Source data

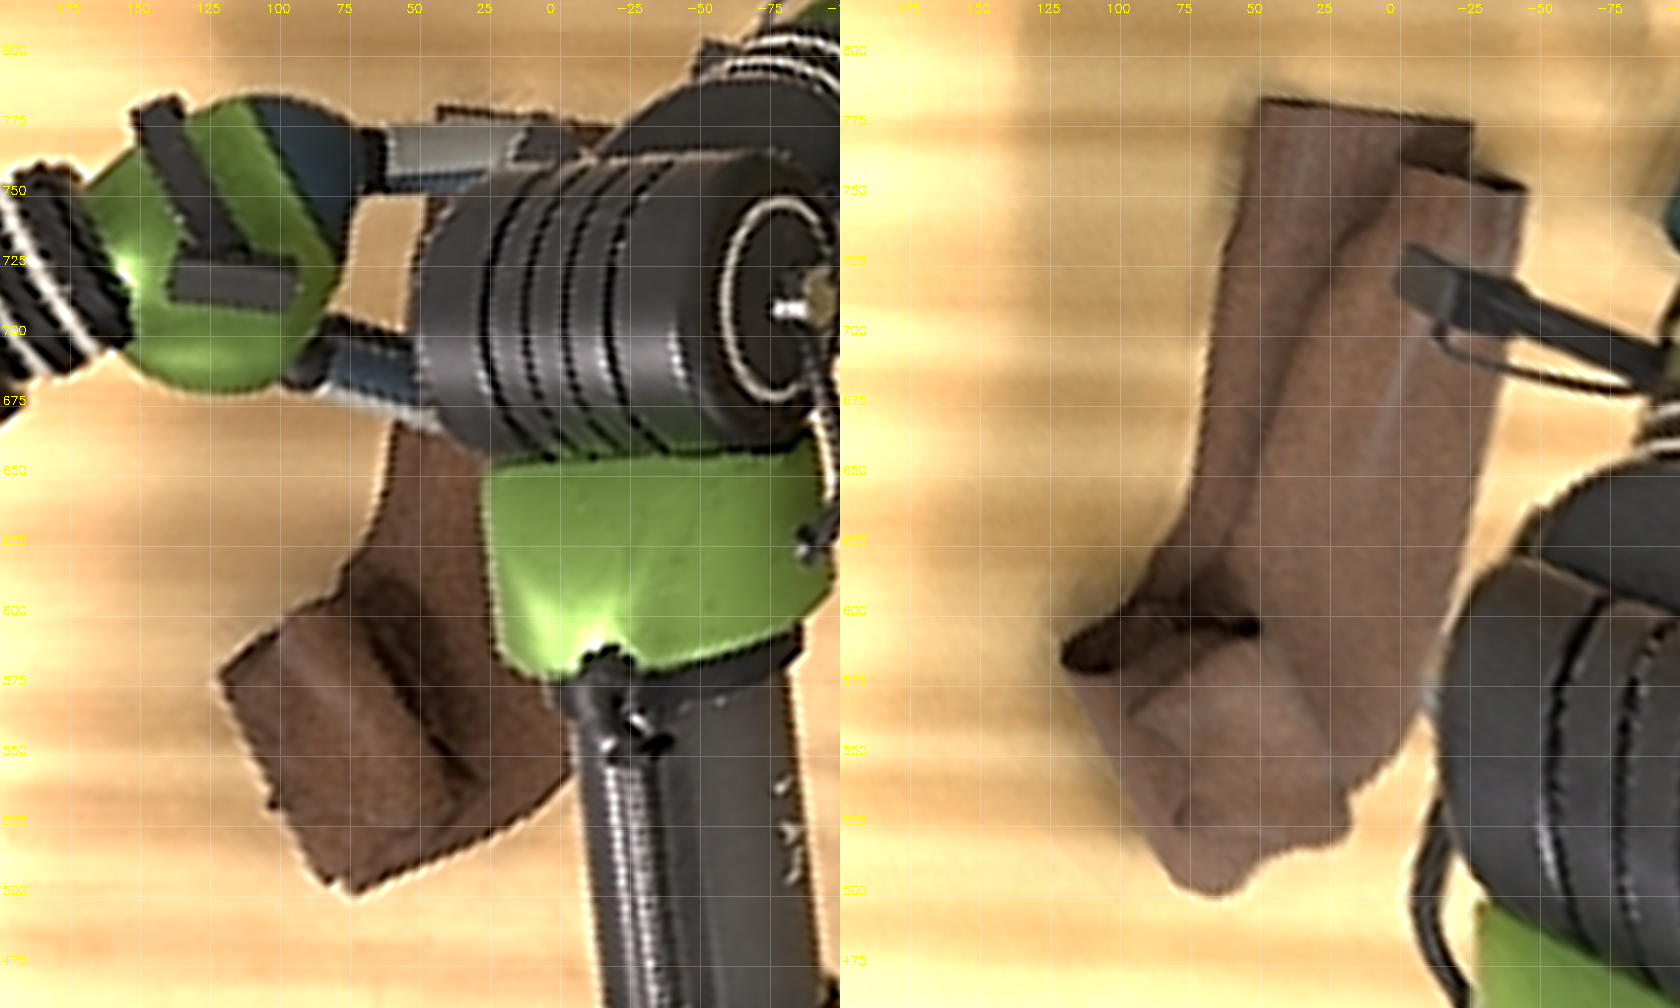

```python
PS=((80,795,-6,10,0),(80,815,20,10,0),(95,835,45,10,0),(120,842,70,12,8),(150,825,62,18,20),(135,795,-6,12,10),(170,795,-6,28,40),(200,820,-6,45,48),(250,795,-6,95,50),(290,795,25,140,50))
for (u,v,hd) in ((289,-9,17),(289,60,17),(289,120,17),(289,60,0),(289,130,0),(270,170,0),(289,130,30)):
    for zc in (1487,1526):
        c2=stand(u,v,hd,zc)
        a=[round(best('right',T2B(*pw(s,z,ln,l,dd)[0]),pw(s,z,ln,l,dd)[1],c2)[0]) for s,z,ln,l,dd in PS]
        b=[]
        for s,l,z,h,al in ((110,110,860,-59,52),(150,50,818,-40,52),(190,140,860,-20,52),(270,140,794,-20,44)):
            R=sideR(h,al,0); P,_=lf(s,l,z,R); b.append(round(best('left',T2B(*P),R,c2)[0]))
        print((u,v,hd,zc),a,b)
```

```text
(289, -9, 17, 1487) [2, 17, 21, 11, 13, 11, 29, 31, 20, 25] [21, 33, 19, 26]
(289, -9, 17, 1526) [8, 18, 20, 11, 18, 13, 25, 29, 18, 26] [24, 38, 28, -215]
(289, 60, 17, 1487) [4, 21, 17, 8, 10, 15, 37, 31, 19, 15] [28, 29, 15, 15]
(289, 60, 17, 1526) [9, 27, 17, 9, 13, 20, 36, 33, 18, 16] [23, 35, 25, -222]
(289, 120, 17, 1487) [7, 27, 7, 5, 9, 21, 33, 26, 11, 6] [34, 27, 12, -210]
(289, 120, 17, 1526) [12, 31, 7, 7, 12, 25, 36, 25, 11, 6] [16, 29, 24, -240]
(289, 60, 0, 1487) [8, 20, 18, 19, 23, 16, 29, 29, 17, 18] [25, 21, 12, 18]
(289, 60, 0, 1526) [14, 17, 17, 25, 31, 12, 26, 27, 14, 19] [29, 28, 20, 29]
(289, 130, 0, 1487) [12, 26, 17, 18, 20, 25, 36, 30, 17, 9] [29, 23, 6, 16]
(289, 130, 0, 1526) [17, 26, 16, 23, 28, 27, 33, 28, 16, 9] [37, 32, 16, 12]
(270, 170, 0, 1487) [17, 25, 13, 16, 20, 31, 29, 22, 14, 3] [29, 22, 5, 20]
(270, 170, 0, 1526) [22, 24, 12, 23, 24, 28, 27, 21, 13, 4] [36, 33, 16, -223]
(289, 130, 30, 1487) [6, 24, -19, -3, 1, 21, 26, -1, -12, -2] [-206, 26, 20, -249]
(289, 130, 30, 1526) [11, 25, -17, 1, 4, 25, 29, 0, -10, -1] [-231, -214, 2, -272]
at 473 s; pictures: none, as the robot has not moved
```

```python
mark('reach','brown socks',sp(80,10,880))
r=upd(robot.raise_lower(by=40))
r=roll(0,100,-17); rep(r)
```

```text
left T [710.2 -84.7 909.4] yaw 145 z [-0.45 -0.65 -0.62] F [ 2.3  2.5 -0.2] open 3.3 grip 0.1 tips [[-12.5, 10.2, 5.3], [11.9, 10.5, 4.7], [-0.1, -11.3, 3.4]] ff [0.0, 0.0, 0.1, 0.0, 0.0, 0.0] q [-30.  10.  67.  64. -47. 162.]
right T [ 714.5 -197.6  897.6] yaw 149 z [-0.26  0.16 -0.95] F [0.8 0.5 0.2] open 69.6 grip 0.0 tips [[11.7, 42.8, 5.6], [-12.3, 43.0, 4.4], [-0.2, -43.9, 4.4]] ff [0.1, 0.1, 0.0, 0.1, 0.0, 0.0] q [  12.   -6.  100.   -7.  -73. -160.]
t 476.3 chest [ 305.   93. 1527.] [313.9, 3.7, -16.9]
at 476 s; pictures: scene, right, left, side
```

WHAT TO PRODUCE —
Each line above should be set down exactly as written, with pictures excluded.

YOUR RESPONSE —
```python
PS=((80,795,-6,10,0),(80,815,20,10,0),(95,835,45,10,0),(120,842,70,12,8),(150,825,62,18,20),(135,795,-6,12,10),(170,795,-6,28,40),(200,820,-6,45,48),(250,795,-6,95,50),(290,795,25,140,50))
for (u,v,hd) in ((289,-9,17),(289,60,17),(289,120,17),(289,60,0),(289,130,0),(270,170,0),(289,130,30)):
    for zc in (1487,1526):
        c2=stand(u,v,hd,zc)
        a=[round(best('right',T2B(*pw(s,z,ln,l,dd)[0]),pw(s,z,ln,l,dd)[1],c2)[0]) for s,z,ln,l,dd in PS]
        b=[]
        for s,l,z,h,al in ((110,110,860,-59,52),(150,50,818,-40,52),(190,140,860,-20,52),(270,140,794,-20,44)):
            R=sideR(h,al,0); P,_=lf(s,l,z,R); b.append(round(best('left',T2B(*P),R,c2)[0]))
        print((u,v,hd,zc),a,b)
```

```text
(289, -9, 17, 1487) [2, 17, 21, 11, 13, 11, 29, 31, 20, 25] [21, 33, 19, 26]
(289, -9, 17, 1526) [8, 18, 20, 11, 18, 13, 25, 29, 18, 26] [24, 38, 28, -215]
(289, 60, 17, 1487) [4, 21, 17, 8, 10, 15, 37, 31, 19, 15] [28, 29, 15, 15]
(289, 60, 17, 1526) [9, 27, 17, 9, 13, 20, 36, 33, 18, 16] [23, 35, 25, -222]
(289, 120, 17, 1487) [7, 27, 7, 5, 9, 21, 33, 26, 11, 6] [34, 27, 12, -210]
(289, 120, 17, 1526) [12, 31, 7, 7, 12, 25, 36, 25, 11, 6] [16, 29, 24, -240]
(289, 60, 0, 1487) [8, 20, 18, 19, 23, 16, 29, 29, 17, 18] [25, 21, 12, 18]
(289, 60, 0, 1526) [14, 17, 17, 25, 31, 12, 26, 27, 14, 19] [29, 28, 20, 29]
(289, 130, 0, 1487) [12, 26, 17, 18, 20, 25, 36, 30, 17, 9] [29, 23, 6, 16]
(289, 130, 0, 1526) [17, 26, 16, 23, 28, 27, 33, 28, 16, 9] [37, 32, 16, 12]
(270, 170, 0, 1487) [17, 25, 13, 16, 20, 31, 29, 22, 14, 3] [29, 22, 5, 20]
(270, 170, 0, 1526) [22, 24, 12, 23, 24, 28, 27, 21, 13, 4] [36, 33, 16, -223]
(289, 130, 30, 1487) [6, 24, -19, -3, 1, 21, 26, -1, -12, -2] [-206, 26, 20, -249]
(289, 130, 30, 1526) [11, 25, -17, 1, 4, 25, 29, 0, -10, -1] [-231, -214, 2, -272]
at 473 s; pictures: none, as the robot has not moved
```

```python
mark('reach','brown socks',sp(80,10,880))
r=upd(robot.raise_lower(by=40))
r=roll(0,100,-17); rep(r)
```

```text
left T [710.2 -84.7 909.4] yaw 145 z [-0.45 -0.65 -0.62] F [ 2.3  2.5 -0.2] open 3.3 grip 0.1 tips [[-12.5, 10.2, 5.3], [11.9, 10.5, 4.7], [-0.1, -11.3, 3.4]] ff [0.0, 0.0, 0.1, 0.0, 0.0, 0.0] q [-30.  10.  67.  64. -47. 162.]
right T [ 714.5 -197.6  897.6] yaw 149 z [-0.26  0.16 -0.95] F [0.8 0.5 0.2] open 69.6 grip 0.0 tips [[11.7, 42.8, 5.6], [-12.3, 43.0, 4.4], [-0.2, -43.9, 4.4]] ff [0.1, 0.1, 0.0, 0.1, 0.0, 0.0] q [  12.   -6.  100.   -7.  -73. -160.]
t 476.3 chest [ 305.   93. 1527.] [313.9, 3.7, -16.9]
at 476 s; pictures: scene, right, left, side
```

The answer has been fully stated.